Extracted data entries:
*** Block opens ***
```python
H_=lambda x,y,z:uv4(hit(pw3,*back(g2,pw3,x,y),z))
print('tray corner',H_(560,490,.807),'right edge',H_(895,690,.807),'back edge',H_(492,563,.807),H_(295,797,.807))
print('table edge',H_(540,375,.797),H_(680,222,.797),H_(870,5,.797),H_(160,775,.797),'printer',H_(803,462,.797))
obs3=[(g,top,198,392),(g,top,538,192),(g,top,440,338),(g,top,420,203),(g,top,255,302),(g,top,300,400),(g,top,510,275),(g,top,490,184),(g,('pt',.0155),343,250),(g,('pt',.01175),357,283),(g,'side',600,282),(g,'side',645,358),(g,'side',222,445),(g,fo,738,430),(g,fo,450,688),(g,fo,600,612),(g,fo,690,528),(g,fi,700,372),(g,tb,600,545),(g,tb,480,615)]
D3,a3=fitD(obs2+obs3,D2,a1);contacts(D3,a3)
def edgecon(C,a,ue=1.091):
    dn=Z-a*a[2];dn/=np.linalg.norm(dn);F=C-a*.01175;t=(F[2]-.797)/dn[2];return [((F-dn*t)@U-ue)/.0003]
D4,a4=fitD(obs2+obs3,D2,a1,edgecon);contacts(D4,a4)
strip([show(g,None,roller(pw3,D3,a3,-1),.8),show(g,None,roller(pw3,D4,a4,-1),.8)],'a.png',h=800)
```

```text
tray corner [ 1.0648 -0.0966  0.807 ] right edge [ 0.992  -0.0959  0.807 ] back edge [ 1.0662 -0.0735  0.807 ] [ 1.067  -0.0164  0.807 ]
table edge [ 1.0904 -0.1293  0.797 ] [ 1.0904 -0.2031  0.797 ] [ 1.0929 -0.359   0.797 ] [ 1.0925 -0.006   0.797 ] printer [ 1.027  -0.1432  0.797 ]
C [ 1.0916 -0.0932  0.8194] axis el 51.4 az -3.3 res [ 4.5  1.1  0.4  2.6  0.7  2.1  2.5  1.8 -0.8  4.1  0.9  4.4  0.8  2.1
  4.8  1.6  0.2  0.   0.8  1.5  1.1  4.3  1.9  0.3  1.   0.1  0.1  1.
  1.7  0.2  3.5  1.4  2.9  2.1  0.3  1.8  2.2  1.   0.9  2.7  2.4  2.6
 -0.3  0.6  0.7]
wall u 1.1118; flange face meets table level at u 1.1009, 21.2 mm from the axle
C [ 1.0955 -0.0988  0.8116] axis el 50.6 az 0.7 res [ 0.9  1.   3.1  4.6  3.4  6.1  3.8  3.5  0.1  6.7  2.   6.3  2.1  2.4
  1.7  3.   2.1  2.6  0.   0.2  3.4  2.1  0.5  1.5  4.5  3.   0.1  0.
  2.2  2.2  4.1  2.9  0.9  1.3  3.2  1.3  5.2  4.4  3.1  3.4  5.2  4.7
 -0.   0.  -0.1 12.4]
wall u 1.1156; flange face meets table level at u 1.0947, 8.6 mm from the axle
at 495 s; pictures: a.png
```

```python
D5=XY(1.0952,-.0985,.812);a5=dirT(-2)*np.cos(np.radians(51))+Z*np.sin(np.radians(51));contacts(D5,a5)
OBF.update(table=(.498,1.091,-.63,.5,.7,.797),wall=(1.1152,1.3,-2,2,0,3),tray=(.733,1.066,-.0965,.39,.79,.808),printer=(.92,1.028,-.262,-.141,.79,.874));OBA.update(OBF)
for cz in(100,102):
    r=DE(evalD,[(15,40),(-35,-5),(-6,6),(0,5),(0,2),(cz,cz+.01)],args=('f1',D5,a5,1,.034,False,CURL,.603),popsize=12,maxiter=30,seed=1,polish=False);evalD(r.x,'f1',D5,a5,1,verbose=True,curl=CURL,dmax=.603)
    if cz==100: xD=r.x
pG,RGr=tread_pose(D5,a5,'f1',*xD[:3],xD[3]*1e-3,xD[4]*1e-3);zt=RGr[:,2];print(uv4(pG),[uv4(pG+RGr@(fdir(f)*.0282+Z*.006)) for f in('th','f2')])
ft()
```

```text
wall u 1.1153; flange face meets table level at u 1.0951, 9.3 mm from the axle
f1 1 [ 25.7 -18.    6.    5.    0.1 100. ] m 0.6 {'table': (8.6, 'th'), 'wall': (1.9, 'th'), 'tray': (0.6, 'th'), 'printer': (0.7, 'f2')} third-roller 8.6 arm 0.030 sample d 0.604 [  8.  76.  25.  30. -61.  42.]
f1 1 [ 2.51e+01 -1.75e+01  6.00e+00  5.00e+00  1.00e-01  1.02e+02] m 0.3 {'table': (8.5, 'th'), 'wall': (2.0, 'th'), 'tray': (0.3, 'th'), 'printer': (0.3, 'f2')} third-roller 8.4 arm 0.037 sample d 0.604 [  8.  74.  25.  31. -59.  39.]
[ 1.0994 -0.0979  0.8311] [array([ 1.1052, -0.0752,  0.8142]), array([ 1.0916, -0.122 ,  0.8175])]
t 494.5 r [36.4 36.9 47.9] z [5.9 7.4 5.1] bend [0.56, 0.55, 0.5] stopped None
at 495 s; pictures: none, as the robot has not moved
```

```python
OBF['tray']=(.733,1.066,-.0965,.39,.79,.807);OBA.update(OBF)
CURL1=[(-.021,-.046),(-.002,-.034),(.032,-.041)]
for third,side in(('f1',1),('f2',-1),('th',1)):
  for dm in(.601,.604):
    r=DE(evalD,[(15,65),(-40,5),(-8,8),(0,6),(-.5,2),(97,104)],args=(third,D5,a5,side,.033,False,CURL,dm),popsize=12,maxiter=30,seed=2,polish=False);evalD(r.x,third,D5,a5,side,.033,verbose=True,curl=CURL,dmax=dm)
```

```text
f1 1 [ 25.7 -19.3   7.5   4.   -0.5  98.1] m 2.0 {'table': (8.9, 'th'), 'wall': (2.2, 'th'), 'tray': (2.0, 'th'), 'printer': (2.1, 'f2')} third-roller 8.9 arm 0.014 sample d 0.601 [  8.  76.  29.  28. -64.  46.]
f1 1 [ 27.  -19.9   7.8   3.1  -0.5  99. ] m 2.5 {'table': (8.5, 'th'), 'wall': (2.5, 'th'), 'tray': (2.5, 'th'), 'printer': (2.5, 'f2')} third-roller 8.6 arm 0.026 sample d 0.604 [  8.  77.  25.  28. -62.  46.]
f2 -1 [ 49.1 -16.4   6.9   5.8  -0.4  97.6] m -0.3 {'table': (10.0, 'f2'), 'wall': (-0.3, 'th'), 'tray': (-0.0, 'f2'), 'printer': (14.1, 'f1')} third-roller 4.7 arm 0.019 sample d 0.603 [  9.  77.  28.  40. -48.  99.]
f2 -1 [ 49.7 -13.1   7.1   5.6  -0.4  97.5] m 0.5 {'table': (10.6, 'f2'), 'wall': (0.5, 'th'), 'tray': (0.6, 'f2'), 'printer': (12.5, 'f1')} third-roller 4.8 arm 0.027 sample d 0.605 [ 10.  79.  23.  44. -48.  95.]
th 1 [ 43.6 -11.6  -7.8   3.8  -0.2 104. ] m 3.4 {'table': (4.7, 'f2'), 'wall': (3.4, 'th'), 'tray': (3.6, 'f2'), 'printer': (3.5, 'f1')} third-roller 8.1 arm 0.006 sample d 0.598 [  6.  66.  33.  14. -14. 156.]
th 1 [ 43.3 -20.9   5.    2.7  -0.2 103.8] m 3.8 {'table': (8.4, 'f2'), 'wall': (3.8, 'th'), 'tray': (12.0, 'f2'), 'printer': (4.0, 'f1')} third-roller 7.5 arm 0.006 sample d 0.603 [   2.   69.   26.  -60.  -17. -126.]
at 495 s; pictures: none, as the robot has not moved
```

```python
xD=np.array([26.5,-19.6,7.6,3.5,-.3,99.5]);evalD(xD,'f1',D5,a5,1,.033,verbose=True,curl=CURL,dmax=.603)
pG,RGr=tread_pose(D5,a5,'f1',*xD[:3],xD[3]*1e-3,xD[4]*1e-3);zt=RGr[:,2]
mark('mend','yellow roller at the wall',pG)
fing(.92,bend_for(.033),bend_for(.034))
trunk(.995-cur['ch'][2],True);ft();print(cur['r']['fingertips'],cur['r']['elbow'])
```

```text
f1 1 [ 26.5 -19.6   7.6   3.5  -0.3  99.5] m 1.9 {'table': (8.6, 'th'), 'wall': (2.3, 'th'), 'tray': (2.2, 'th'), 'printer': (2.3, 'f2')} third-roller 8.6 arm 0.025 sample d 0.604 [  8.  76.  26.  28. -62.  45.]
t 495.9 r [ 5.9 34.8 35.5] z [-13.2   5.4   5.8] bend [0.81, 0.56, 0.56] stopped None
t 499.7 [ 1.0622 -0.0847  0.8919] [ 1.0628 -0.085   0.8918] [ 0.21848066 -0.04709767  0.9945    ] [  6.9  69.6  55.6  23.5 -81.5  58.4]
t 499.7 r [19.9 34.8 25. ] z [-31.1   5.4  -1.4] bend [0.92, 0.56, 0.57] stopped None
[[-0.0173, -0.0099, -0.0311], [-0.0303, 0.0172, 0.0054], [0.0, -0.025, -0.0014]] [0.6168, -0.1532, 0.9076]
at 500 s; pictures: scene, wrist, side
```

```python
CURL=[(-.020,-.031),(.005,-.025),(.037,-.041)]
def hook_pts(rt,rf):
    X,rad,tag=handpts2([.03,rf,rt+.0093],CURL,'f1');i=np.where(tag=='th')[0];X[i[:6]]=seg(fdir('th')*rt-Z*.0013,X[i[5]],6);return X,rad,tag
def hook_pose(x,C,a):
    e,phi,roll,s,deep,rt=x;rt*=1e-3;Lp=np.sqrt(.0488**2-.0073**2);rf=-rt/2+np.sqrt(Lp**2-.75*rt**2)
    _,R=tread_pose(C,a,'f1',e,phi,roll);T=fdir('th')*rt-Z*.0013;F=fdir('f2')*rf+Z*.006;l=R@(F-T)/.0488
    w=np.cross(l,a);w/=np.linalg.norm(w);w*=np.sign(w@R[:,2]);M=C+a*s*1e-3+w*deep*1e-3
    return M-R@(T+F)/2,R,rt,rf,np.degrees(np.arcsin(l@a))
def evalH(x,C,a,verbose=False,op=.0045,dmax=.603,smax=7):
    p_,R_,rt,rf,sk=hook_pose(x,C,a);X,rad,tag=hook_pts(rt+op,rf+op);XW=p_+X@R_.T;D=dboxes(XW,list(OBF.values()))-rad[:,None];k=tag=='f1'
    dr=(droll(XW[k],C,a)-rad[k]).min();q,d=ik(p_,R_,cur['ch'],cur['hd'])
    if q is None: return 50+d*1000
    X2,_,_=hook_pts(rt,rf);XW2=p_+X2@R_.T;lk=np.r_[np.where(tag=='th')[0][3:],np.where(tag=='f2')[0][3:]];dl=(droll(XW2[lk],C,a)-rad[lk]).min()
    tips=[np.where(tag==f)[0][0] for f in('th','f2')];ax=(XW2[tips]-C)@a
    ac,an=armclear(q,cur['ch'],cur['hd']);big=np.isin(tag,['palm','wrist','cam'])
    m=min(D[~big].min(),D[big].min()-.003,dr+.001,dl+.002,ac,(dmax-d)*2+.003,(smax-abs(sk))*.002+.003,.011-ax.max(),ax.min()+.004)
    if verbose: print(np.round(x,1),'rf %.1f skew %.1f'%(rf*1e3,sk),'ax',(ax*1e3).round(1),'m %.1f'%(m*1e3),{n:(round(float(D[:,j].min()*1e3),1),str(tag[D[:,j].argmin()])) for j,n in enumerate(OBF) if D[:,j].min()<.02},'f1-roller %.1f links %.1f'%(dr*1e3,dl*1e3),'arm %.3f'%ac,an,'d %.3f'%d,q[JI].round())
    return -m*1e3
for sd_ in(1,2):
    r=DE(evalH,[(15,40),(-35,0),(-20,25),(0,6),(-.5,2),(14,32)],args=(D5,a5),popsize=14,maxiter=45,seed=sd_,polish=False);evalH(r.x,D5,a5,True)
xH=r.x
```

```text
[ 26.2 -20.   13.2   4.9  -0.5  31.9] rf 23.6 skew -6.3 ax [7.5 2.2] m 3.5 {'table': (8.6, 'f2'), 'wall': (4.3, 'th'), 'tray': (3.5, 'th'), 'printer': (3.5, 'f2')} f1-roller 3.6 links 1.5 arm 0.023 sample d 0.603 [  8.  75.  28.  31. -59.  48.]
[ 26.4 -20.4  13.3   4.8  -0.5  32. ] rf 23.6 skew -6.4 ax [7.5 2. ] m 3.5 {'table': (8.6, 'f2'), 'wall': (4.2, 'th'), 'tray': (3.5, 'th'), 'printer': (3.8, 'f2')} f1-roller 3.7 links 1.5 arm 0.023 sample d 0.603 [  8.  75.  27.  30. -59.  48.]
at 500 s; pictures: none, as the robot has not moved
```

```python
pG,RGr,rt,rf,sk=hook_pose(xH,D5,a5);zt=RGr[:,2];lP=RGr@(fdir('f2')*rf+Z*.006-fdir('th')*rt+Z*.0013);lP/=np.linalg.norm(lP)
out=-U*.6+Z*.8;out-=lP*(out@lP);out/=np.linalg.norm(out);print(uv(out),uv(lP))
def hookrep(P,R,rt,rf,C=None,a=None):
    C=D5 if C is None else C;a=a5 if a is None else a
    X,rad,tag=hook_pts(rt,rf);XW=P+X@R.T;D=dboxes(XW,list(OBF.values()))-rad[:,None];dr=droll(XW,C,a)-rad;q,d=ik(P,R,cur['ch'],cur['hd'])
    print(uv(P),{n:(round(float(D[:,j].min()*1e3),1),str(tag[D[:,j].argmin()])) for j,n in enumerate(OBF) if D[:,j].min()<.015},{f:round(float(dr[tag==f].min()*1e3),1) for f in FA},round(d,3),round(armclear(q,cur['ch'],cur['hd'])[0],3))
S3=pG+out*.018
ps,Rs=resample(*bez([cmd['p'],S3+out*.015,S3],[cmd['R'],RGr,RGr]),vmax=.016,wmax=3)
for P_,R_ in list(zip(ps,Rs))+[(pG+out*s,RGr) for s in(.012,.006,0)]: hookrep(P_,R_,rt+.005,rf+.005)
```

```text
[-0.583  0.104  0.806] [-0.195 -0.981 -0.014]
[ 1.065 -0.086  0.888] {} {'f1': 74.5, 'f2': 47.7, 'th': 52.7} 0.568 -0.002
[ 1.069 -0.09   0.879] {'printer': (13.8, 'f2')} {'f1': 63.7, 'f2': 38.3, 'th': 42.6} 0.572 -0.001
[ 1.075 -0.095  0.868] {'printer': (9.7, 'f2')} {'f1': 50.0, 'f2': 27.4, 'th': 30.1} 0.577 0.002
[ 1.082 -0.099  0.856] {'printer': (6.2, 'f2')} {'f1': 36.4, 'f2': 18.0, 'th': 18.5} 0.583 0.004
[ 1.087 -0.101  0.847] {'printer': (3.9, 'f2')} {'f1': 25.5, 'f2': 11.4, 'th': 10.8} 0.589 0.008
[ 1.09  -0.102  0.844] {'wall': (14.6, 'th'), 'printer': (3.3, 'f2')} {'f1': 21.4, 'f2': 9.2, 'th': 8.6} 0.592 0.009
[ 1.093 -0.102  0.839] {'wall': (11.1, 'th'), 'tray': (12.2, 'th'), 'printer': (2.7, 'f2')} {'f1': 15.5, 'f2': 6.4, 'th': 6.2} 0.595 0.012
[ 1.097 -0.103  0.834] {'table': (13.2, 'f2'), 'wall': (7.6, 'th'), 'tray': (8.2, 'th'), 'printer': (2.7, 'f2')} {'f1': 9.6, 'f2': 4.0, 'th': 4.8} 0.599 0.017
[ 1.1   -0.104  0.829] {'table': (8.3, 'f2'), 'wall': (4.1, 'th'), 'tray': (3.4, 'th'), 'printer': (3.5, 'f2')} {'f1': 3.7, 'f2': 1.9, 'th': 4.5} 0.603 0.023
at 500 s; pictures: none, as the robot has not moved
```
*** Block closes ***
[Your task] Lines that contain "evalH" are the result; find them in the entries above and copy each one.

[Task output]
def evalH(x,C,a,verbose=False,op=.0045,dmax=.603,smax=7):
    r=DE(evalH,[(15,40),(-35,0),(-20,25),(0,6),(-.5,2),(14,32)],args=(D5,a5),popsize=14,maxiter=45,seed=sd_,polish=False);evalH(r.x,D5,a5,True)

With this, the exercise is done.